Les fournisseurs de capitaux soutiennent également le retournement stratégique. Le fonds d’investissement Intimate Capital, par exemple, n’investit que dans des « sociétés de bien-être sexuel ». Un ajout bienvenu dans le secteur, car les fonds d’investissement plus conservateurs préfèrent encore ignorer l’industrie. Un porte-parole d’Intimate Capital affirme qu’il ne voit aucune différence avec les investissements dans d’autres types de produits de santé.

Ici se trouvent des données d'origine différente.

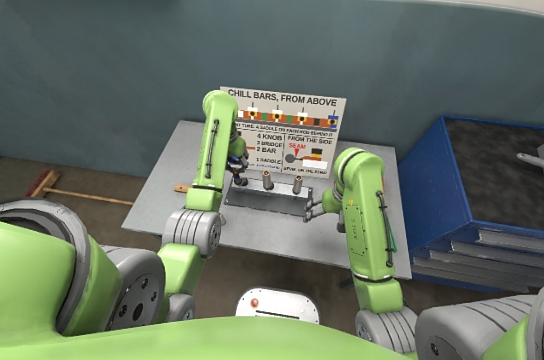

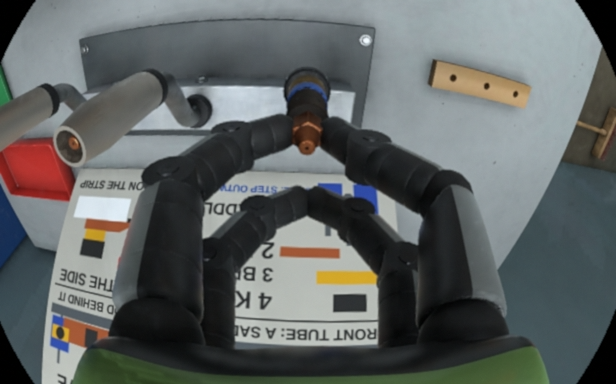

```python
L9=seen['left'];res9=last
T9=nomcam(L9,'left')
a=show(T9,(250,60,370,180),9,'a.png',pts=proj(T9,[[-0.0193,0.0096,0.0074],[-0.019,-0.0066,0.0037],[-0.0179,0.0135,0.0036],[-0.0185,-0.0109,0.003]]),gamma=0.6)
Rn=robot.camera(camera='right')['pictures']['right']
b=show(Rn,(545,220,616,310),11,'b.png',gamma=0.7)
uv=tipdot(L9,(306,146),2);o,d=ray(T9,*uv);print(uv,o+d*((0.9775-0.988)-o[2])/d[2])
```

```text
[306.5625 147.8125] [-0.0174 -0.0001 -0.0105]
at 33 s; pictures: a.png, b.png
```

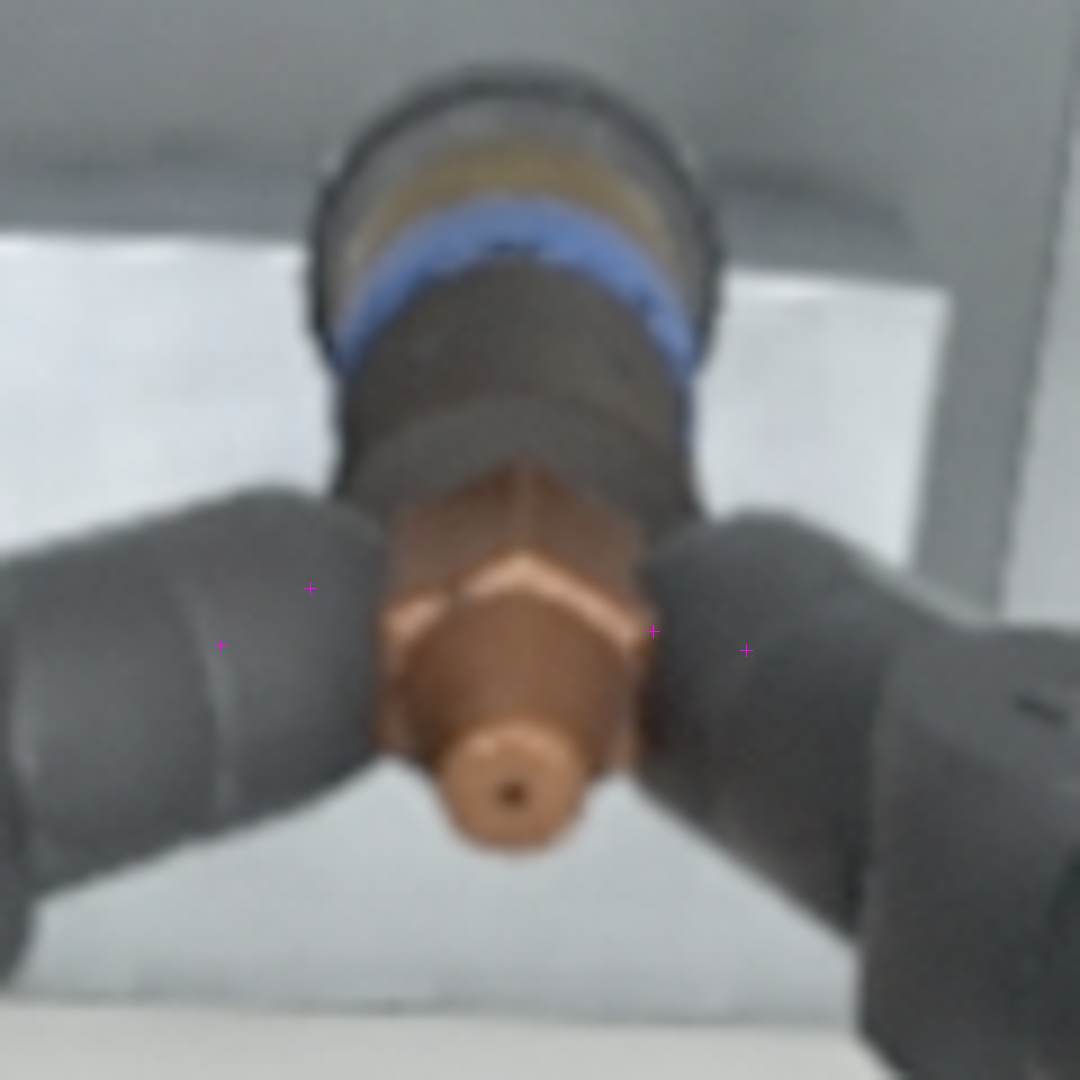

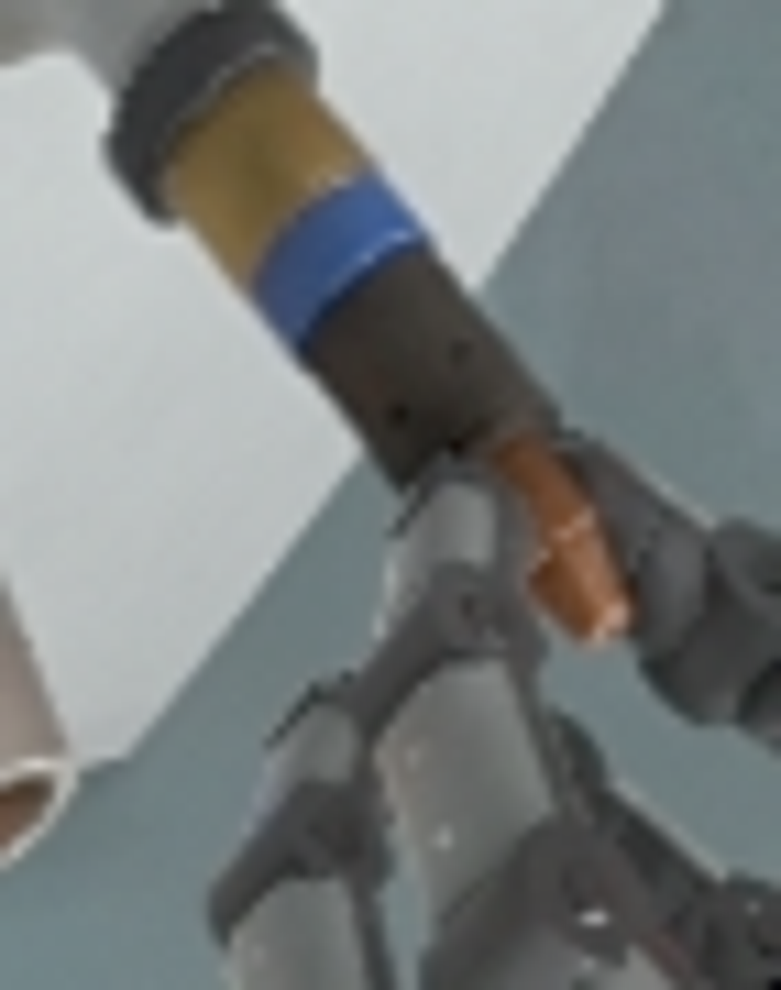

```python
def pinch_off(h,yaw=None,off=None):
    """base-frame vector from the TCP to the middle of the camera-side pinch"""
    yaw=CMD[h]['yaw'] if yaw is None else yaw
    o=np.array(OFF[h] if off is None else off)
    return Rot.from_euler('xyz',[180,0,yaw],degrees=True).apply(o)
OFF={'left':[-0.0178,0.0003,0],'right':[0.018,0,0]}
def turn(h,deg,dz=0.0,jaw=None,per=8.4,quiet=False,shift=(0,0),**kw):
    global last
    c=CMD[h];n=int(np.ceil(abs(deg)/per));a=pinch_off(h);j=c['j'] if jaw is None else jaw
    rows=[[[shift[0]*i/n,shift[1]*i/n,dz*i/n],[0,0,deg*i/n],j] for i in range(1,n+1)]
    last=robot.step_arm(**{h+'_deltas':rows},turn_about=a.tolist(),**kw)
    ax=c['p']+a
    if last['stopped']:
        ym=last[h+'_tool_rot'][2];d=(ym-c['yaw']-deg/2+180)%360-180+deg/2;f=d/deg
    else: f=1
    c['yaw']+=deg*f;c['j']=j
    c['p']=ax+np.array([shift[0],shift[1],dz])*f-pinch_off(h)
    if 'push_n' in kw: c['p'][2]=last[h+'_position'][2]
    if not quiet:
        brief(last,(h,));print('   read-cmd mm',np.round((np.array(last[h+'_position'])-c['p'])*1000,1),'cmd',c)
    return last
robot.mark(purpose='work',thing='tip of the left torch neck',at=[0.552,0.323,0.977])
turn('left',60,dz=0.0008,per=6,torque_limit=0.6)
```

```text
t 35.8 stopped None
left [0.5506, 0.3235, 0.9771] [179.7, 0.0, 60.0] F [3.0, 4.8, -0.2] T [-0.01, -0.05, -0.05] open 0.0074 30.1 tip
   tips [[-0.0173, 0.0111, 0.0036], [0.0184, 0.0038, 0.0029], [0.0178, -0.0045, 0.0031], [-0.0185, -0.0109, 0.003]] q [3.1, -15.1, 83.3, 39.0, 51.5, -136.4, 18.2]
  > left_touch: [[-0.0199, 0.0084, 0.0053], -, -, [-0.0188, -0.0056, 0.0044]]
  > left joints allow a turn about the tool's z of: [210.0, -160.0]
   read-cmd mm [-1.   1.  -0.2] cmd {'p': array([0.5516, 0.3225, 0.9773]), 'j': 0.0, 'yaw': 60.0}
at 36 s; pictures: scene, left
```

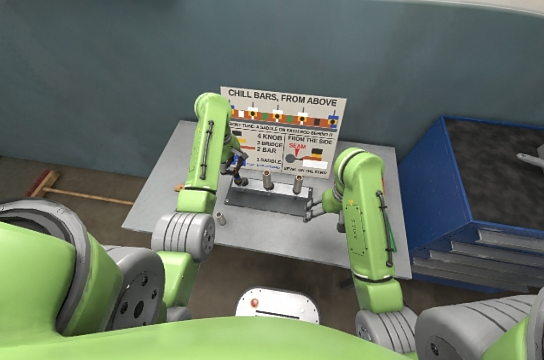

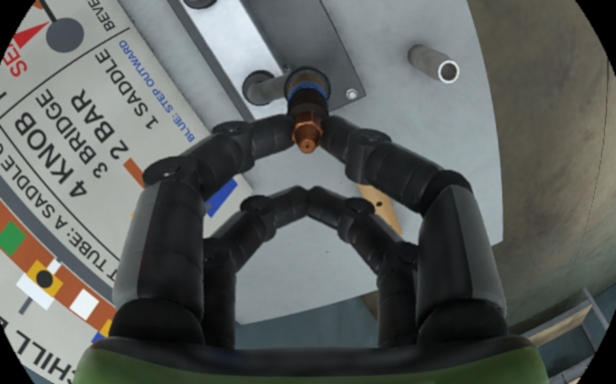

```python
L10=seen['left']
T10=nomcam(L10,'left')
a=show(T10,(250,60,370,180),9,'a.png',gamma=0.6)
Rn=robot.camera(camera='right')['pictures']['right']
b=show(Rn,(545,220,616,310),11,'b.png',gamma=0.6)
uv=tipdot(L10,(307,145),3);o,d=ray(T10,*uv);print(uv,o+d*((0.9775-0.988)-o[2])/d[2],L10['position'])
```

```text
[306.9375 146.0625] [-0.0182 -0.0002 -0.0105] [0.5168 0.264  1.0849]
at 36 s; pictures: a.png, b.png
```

Remarquablement, la communauté technologique au sens large demeure en retrait. Plus tôt cette année, une entreprise qui avait mis sur le marché un vibrommasseur intelligent a dû renvoyer un prix d’innovation qu’elle avait précédemment gagné au CES (Consumer Electronics Show). Le jury a trouvé le « Osé » finalement « immoral, obscène et indécent ». Samsung a également demandé à un participant à une foire des tech organisée cette année par le Sud-Coréen cette semaine de retirer un vibromasseur, bien que la société avait déjà approuvé le produit.

Enfin, il y a l’éternelle hypocrisie Facebook/Instagram et des autres médias sociaux. Le Viagra y est présenté comme un produit de santé, alors que la publicité pour les lubrifiants est interdite. Plusieurs startups lancent actuellement une campagne pour manifester et dénoncer cette discrimination.